As a kid, do you remember the overwhelming excitement of Christmas morning? Or the feeling of rushing home from school, almost flying down the road on your bike, on your birthday? Just knowing something new and exciting was waiting for you under that prickly tree or just around the next corner as you turned into home. This was enough to light all your brain cells on fire. Opening that gift was the beginning of a new adventure, a new journey into the previously unexplored.
Was there anything else you could think about or talk about once that RC car or video game was opened? Was there a conversation that didn’t require an insertion of some new knowledge you had gleaned from the newest addition in your doll or Autobots collection? Vast troves of wonder and excitement flew from your lips. Things that, obviously, no one else had been able to discover prior to your journey into this new world.
Eventually, though, you would realize that someone else was required to help assemble this or that correctly. A parent or a friend would have to assist as you searched through the land to find Zelda. Many of us would find that the more help that was needed with your new adventure the less interest it now held for you. This thing you had been so enamored with, was now just another toy in your closet or game on your slightly tilted TV stand.
The self-asserted expert of this new experience had learned others knew more. Some of us would then, seeing the hopelessness of achieving fame through this particular means, move on, while others would hunger at the feet of those with greater ideas to teach. Thinking if we could only absorb all their knowledge, we could become the fastest around the track. The first to find the princess in less than two weeks.

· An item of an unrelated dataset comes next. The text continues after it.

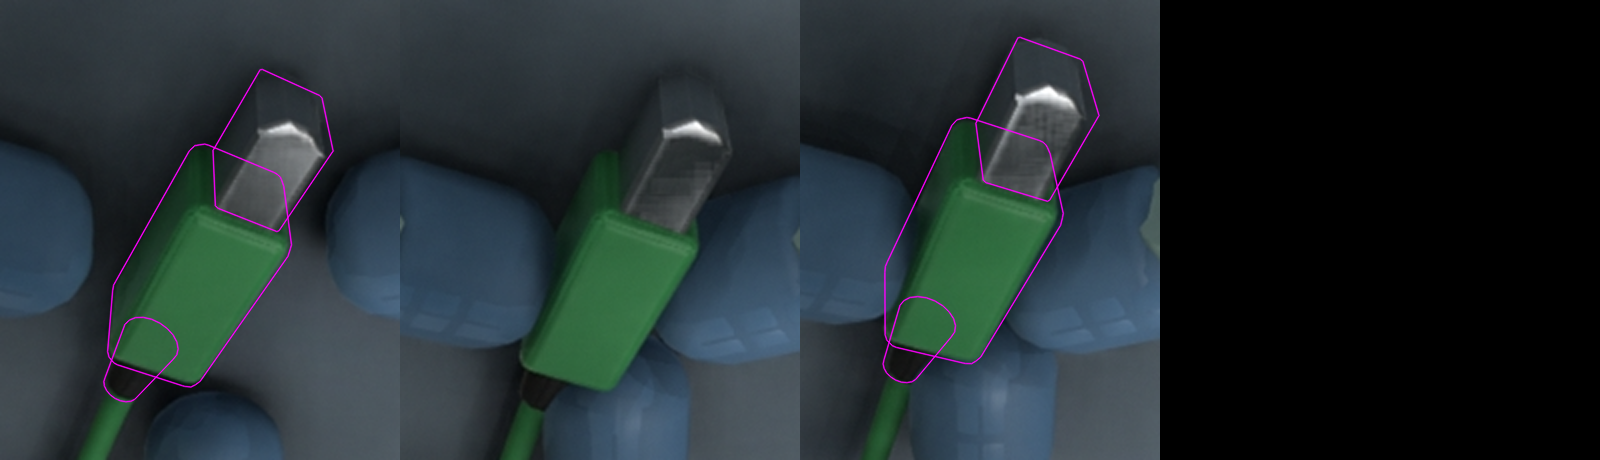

Have you ever heard a newly converted vegan or CrossFit enthusiast speak about the wonder of their conversion? Not much different than that kid finding a new toy. While it is funny to listen to them go through their new world view with the passion of a child on Christmas morning, it can be just as annoying and off putting. But the joke, here, is on us. Both you and I are guilty of the same thing, just under different circumstances. It could also be we just haven’t found that thing that lights us on fire like when we were a kid.
If you haven’t found it, why the hell not? What’s stopping you? Grab that book or political issue and burn through it with a blazing hot passion. If that doesn’t do it, actively seek out that hobby that you saw once in a magazine or on that flyer at the store and get into it. Having the unbridled enthusiasm of a pre-teen is extraordinary! We all have it, some of us just push it down inside to seem more adult. Don’t! Let it out, let it shine. Just try not to annoy your friends.
Equally as important, remember the lesson from childhood that others are wiser than you about this thing. If you have discovered a new way of thinking about a specific issue, don’t begin spouting these things off to whomever will grimace and listen. Find those that began their journey down this path long before you knew there was a forest to explore. Look for them in your communities or on YouTube or in books. Best yet, all of those things and more. Talk with those that agree and disagree with your way of thinking, but only those that will honestly hear what you are saying and don’t mind to do so. Develop your thoughts. When we speak about something new we often tend to repeat the thoughts of others. There is nothing wrong with this, at first. Read more, talk more, think more. Allow the thoughts or teaching of others to mingle with your own. The combined effort will result in something that is both informed and self-aware.
There is a scene in “Good Will Hunting” in which Will confronts a know-it-all in a bar. As the tall, shaggy haired blonde attempts to embarrass Will’s friend with his newly discovered knowledge of colonial economics, Will steps in. Will explains where these ideas that he is regurgitating came from and that the know-it-all is very unoriginal. It is a very memorable scene. Don’t be the shaggy haired blonde. Don’t attempt to humiliate others with knowledge you just discovered. Also, don’t wear your hair like that. Just as importantly, don’t be Will. Don’t squash those that are testing the boundaries of their new insight. Understand we were all there once, and probably will be there again about a different subject. Encourage further exploration, don’t stifle it. Unless, of course, it gets you a date with Minnie Driver.